-Что это? – Энна тоже машинально привстала на носочки, желая высмотреть происходящее там, за детьми.
-Что-то злобное.
-С чего ты взял?
-Я еще помню, как это быть маленьким мальчиком.
-Да? – и в легком неверии приподняла бровь.
-Не смешно.
Когда они подошли ближе, Мишина догадка подтвердилась. Стайка детворы, наблюдала, как в образованном ими кругу взрослый мальчишка, долговязый и неопрятный, издевался над пацаном поменьше. Долговязый стукнул того по уху, намеренно унижая, и что-то сказал, вызвав на лице меньшего, еще большую озлобленность. Миша так же наблюдал, как и дети. Прекрасно понимая, что вмешиваться нельзя, долговязый намеренно издевался над пацаном. Но пацан не сдавался, падая он вставал, только затем, что бы опять упасть. И вмешайся Миша, унижение будет еще более сильным.
-Их нужно остановить! – возмутилась Энна, глядя на Мишу.
-Не сейчас.
-Он покалечит его!
В этот момент долговязый обойдя меньшего сзади, с силой ударил того в голову, отчего пацан упал, и схватившись за ухо продолжал лежать.
Толпа засмеялась. По настоящему, по детски, злобно, и безжалостно.

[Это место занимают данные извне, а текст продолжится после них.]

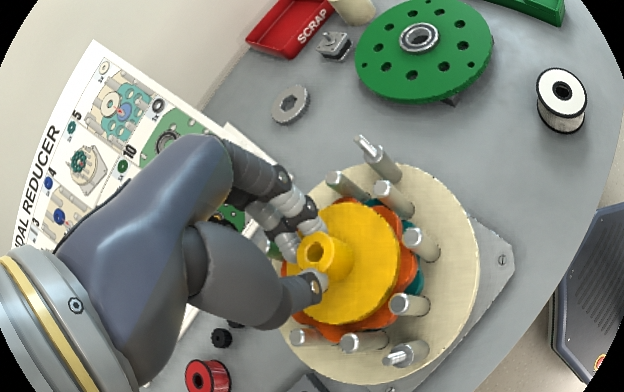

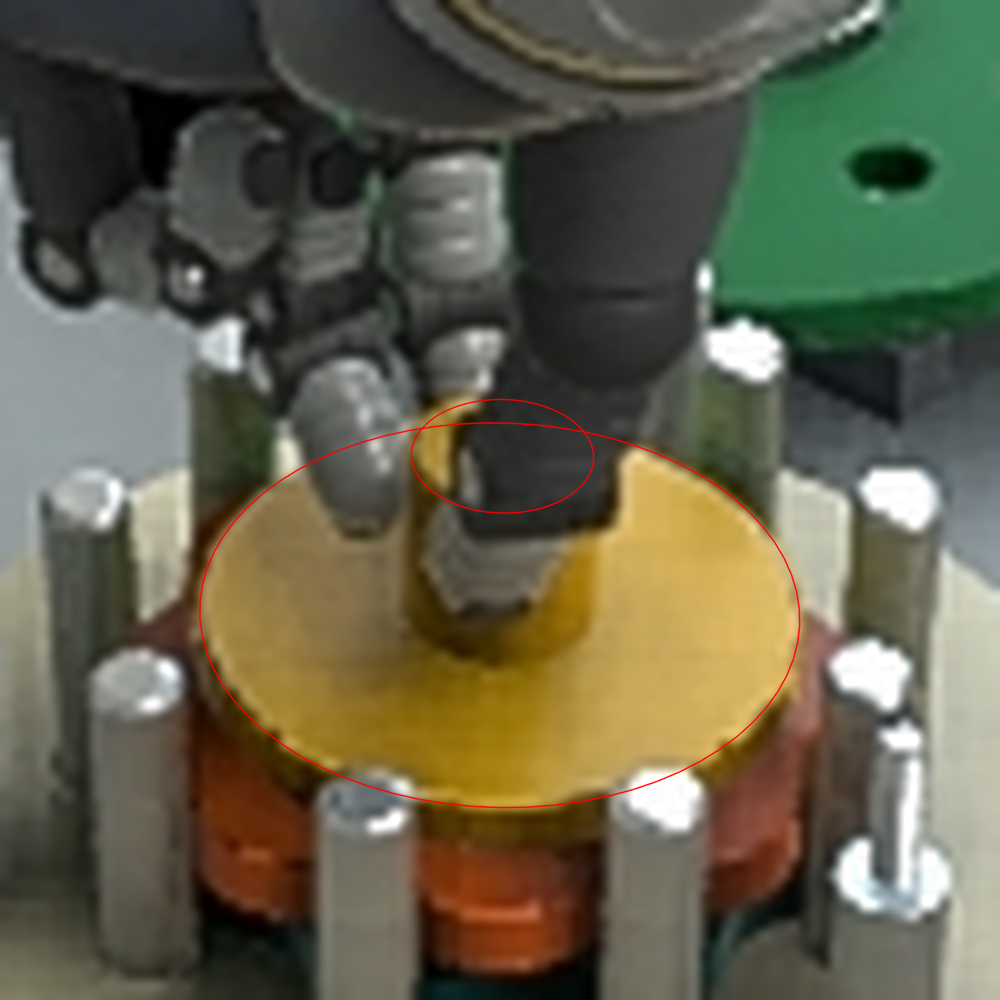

-Гордишься собой? – поинтересовался Миша, и дети расступились вокруг, как будто так были поглощены происходящим на импровизированной арене, что не заметили его. Наблюдая как насторожилась окружающая их пацанва. Как, все еще находясь в кураже, долговязый нахально улыбнулся, и подошел ближе, Миша лишь хмыкнул, искренне переживая за малого.
-Горжусь.
-Зря, на твоем месте стыдиться нужно.
-Чего это мне стыдиться дядя?
-Ну, можешь гордиться, как пожелаешь. Но мне, было бы стыдно, унизить маленького, и при этом боятся подойти ко взрослому дядьке.

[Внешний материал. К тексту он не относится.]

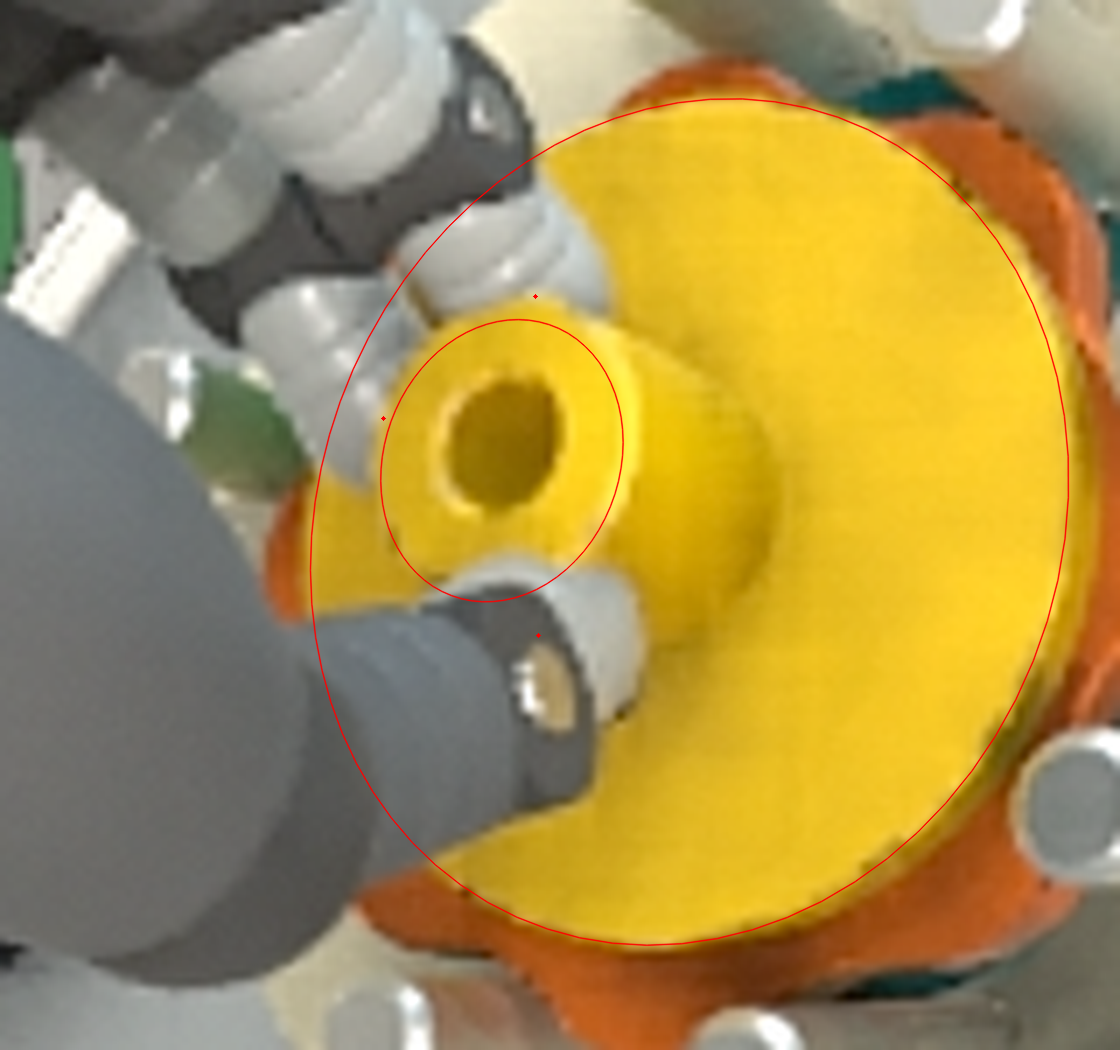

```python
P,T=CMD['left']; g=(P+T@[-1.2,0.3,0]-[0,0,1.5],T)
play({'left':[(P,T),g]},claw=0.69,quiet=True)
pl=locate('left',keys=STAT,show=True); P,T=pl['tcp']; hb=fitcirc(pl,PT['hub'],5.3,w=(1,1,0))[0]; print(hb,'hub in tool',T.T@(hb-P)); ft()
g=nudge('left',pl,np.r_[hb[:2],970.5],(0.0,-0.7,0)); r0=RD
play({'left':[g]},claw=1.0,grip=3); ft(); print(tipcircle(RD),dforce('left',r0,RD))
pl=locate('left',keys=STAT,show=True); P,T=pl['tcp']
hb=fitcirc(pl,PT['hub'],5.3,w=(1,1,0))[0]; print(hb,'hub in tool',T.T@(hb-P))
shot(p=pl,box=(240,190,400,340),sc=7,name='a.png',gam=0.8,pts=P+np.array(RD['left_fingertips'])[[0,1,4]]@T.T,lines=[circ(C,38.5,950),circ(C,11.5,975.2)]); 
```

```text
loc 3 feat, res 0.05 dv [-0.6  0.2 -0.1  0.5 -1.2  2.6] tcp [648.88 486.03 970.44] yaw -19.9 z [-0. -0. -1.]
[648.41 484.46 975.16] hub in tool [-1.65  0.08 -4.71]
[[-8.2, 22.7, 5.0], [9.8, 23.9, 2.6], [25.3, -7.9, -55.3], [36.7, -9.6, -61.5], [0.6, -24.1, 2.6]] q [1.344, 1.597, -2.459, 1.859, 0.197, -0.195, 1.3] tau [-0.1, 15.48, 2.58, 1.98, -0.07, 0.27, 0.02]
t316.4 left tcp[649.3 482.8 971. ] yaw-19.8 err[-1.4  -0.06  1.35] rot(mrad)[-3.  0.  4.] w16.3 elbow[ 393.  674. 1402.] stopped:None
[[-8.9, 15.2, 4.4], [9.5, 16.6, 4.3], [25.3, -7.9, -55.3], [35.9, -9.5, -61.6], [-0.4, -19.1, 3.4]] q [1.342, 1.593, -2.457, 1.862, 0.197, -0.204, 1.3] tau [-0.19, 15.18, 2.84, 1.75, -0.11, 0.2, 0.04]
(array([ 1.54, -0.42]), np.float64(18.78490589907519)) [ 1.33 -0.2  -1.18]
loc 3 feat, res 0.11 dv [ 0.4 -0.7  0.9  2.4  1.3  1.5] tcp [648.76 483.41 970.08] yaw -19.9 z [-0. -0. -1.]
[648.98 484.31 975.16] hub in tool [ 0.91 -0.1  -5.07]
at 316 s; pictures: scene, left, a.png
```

Он наблюдал, как притихли окружающие, как внимательно они смотрят на них, как учатся чему то своему, чему то важному для себя.
-А я не боюсь.
-Тогда подойди.
-Зачем?
И парень подошел, не очень близко, так, сделал несколько шагов в Мишину сторону, выпрямив спину, скорее от страха, чем от собственной значимости и силы.
-Агрессия – это проявление собственных страхов и неуверенности, - он внимательно всмотрелся в лица ребят стоявших вокруг.

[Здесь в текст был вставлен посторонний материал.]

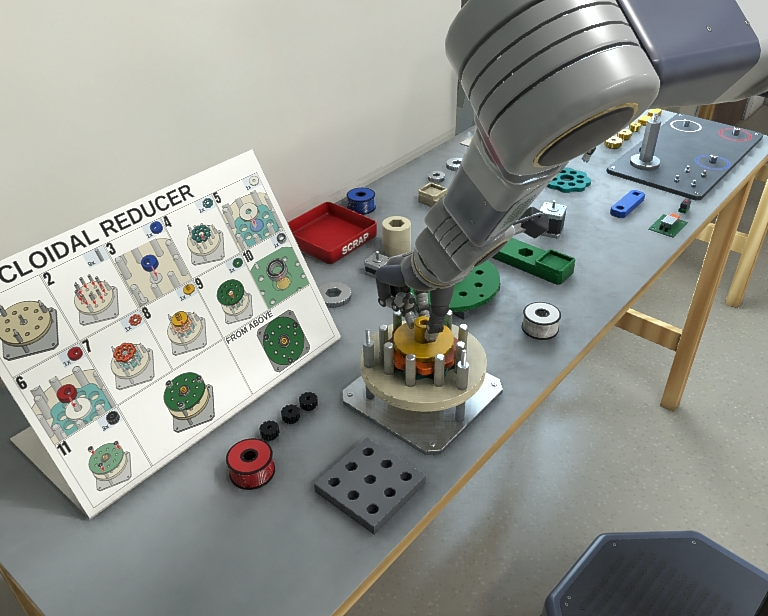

-Какая агрессия?! – вскипел долговязый, - он сам кинулся, первый! Я лишь показал ему, что нечего бросаться на сильного! – и ухмыльнулся, ища поддержку в лицах наблюдающих за ними детей, закатив рукав и демонстрируя сильную руку.
-Я не думаю, что можно как-то связать жуткие гримасы на твоем лице, напряженные мышцы и грубый голос с силой. Скорее лишь со страхами и неуверенность, которыми ты насквозь пропитан. – он опять посмотрел на лица детворы, надеясь, что они где-то в глубине души запишут его слова в свои сердечные учебники, и запомнят их. Они ведь долговязого не просто так слушали, дети ведь сами себе учителей назначают, по своим собственным, причинам и понятиям. И не важно, что порой учителя эти сами не понимают, что уже преподают, что их слова запоминаются, и потому вырастает страшное в своей озлобленности и глупости поколение.